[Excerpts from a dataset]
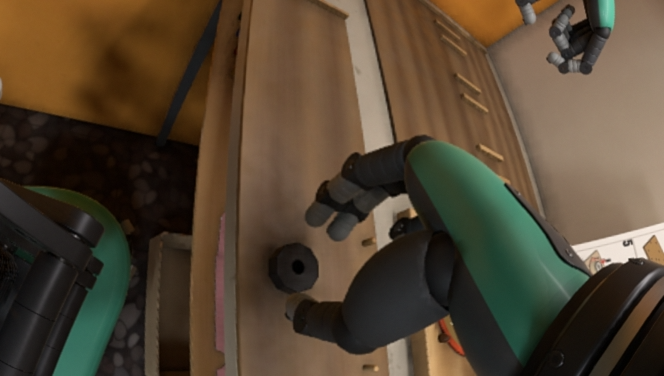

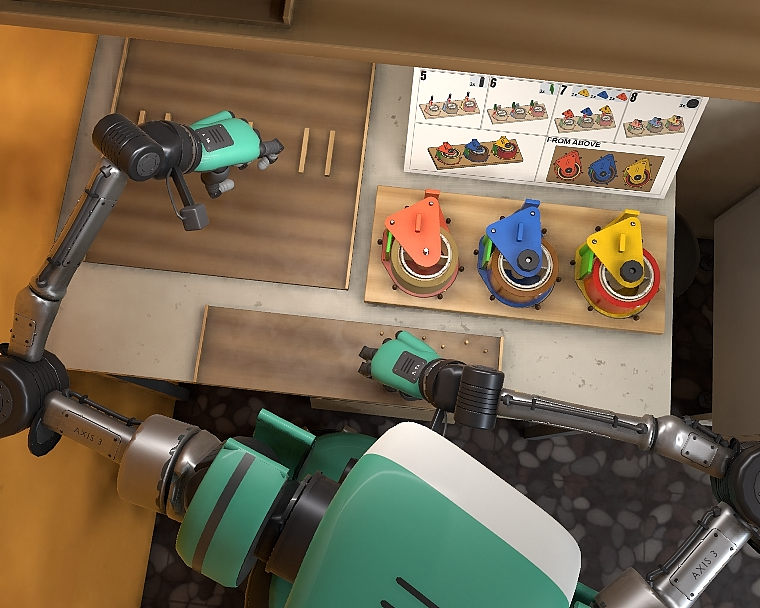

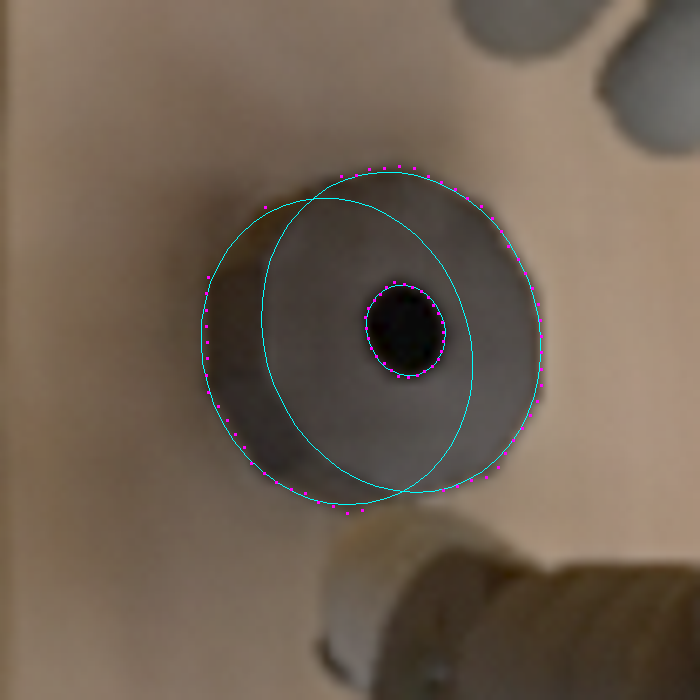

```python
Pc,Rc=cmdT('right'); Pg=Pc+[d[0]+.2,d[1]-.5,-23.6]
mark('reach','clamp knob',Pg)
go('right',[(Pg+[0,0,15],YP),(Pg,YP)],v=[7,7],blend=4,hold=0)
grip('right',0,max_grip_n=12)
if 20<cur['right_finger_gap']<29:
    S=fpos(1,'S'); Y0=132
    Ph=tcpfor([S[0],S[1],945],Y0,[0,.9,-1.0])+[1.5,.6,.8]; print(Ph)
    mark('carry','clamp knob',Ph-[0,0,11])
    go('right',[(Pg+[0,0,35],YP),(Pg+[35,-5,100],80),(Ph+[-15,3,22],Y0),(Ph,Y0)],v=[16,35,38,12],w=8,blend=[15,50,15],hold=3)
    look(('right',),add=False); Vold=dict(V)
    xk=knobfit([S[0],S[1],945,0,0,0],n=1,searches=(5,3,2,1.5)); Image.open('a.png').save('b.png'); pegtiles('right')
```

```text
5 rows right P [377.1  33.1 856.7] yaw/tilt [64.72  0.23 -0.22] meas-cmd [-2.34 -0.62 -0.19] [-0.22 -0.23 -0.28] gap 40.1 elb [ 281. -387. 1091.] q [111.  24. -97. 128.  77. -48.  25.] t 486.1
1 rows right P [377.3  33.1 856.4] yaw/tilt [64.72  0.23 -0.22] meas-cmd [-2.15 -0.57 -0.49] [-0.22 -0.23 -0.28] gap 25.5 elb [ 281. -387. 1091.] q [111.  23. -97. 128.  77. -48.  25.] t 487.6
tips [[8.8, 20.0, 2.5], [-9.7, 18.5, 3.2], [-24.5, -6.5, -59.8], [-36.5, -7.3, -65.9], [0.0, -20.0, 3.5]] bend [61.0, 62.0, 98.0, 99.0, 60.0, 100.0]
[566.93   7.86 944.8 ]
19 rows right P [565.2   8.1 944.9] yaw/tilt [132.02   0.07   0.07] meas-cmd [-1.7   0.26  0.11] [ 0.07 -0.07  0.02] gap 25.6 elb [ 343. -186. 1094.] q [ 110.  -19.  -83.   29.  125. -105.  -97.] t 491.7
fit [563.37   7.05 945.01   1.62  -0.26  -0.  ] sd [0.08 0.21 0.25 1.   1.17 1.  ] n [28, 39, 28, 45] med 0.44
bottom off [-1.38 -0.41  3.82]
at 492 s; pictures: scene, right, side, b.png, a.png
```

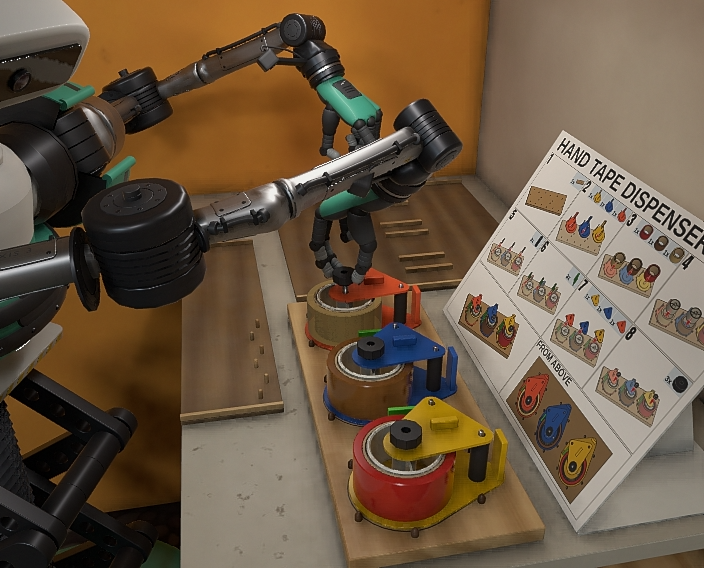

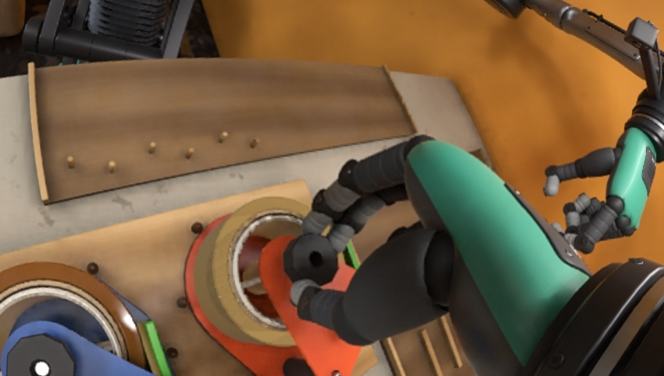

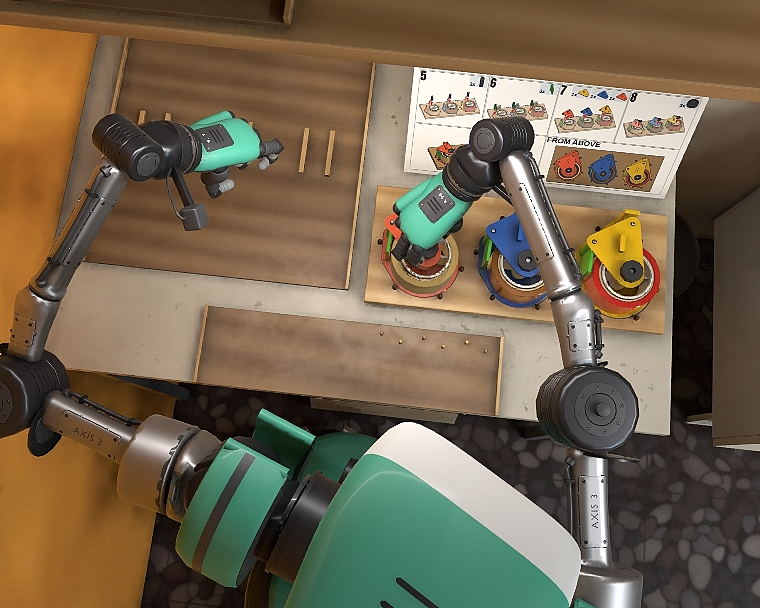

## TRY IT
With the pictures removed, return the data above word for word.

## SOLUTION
```python
Pc,Rc=cmdT('right'); Pg=Pc+[d[0]+.2,d[1]-.5,-23.6]
mark('reach','clamp knob',Pg)
go('right',[(Pg+[0,0,15],YP),(Pg,YP)],v=[7,7],blend=4,hold=0)
grip('right',0,max_grip_n=12)
if 20<cur['right_finger_gap']<29:
    S=fpos(1,'S'); Y0=132
    Ph=tcpfor([S[0],S[1],945],Y0,[0,.9,-1.0])+[1.5,.6,.8]; print(Ph)
    mark('carry','clamp knob',Ph-[0,0,11])
    go('right',[(Pg+[0,0,35],YP),(Pg+[35,-5,100],80),(Ph+[-15,3,22],Y0),(Ph,Y0)],v=[16,35,38,12],w=8,blend=[15,50,15],hold=3)
    look(('right',),add=False); Vold=dict(V)
    xk=knobfit([S[0],S[1],945,0,0,0],n=1,searches=(5,3,2,1.5)); Image.open('a.png').save('b.png'); pegtiles('right')
```

```text
5 rows right P [377.1  33.1 856.7] yaw/tilt [64.72  0.23 -0.22] meas-cmd [-2.34 -0.62 -0.19] [-0.22 -0.23 -0.28] gap 40.1 elb [ 281. -387. 1091.] q [111.  24. -97. 128.  77. -48.  25.] t 486.1
1 rows right P [377.3  33.1 856.4] yaw/tilt [64.72  0.23 -0.22] meas-cmd [-2.15 -0.57 -0.49] [-0.22 -0.23 -0.28] gap 25.5 elb [ 281. -387. 1091.] q [111.  23. -97. 128.  77. -48.  25.] t 487.6
tips [[8.8, 20.0, 2.5], [-9.7, 18.5, 3.2], [-24.5, -6.5, -59.8], [-36.5, -7.3, -65.9], [0.0, -20.0, 3.5]] bend [61.0, 62.0, 98.0, 99.0, 60.0, 100.0]
[566.93   7.86 944.8 ]
19 rows right P [565.2   8.1 944.9] yaw/tilt [132.02   0.07   0.07] meas-cmd [-1.7   0.26  0.11] [ 0.07 -0.07  0.02] gap 25.6 elb [ 343. -186. 1094.] q [ 110.  -19.  -83.   29.  125. -105.  -97.] t 491.7
fit [563.37   7.05 945.01   1.62  -0.26  -0.  ] sd [0.08 0.21 0.25 1.   1.17 1.  ] n [28, 39, 28, 45] med 0.44
bottom off [-1.38 -0.41  3.82]
at 492 s; pictures: scene, right, side, b.png, a.png
```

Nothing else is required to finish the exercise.